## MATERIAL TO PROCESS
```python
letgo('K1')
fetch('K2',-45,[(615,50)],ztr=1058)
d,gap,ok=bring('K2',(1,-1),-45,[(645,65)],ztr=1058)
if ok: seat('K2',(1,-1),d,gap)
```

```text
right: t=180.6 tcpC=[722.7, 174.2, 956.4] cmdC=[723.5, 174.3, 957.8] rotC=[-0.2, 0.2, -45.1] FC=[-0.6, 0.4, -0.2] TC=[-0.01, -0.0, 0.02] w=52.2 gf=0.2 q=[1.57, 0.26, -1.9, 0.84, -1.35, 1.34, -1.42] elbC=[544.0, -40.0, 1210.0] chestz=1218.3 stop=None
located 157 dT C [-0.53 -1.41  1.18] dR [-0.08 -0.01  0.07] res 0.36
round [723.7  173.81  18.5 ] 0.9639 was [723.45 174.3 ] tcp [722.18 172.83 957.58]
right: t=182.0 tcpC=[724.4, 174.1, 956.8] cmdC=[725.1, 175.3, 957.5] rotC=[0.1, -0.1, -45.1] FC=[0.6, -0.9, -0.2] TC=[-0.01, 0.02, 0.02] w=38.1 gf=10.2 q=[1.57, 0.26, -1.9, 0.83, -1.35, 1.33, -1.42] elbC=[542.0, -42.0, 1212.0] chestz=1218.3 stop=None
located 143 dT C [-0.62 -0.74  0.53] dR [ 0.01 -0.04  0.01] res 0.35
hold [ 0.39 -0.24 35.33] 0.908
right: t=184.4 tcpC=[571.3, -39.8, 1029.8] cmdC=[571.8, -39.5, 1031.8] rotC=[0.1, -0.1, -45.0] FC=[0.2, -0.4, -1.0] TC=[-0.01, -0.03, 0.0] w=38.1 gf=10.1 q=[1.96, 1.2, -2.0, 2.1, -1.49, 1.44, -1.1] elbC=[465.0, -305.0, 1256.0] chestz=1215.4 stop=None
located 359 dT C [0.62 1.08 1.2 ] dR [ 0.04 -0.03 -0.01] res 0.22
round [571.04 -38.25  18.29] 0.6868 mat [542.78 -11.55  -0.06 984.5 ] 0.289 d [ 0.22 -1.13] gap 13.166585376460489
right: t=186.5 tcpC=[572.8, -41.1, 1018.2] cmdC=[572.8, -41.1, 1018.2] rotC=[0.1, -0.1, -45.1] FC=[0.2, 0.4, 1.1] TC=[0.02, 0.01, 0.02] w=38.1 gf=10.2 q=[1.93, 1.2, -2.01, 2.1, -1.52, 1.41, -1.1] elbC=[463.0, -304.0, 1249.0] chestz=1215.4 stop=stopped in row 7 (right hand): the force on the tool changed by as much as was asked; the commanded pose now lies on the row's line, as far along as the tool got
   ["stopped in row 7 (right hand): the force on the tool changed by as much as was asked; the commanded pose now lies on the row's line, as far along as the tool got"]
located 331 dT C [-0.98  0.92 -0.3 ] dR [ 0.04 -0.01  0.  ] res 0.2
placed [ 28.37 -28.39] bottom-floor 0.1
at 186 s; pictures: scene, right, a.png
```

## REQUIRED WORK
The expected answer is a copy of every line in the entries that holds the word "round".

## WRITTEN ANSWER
round [723.7  173.81  18.5 ] 0.9639 was [723.45 174.3 ] tcp [722.18 172.83 957.58]
round [571.04 -38.25  18.29] 0.6868 mat [542.78 -11.55  -0.06 984.5 ] 0.289 d [ 0.22 -1.13] gap 13.166585376460489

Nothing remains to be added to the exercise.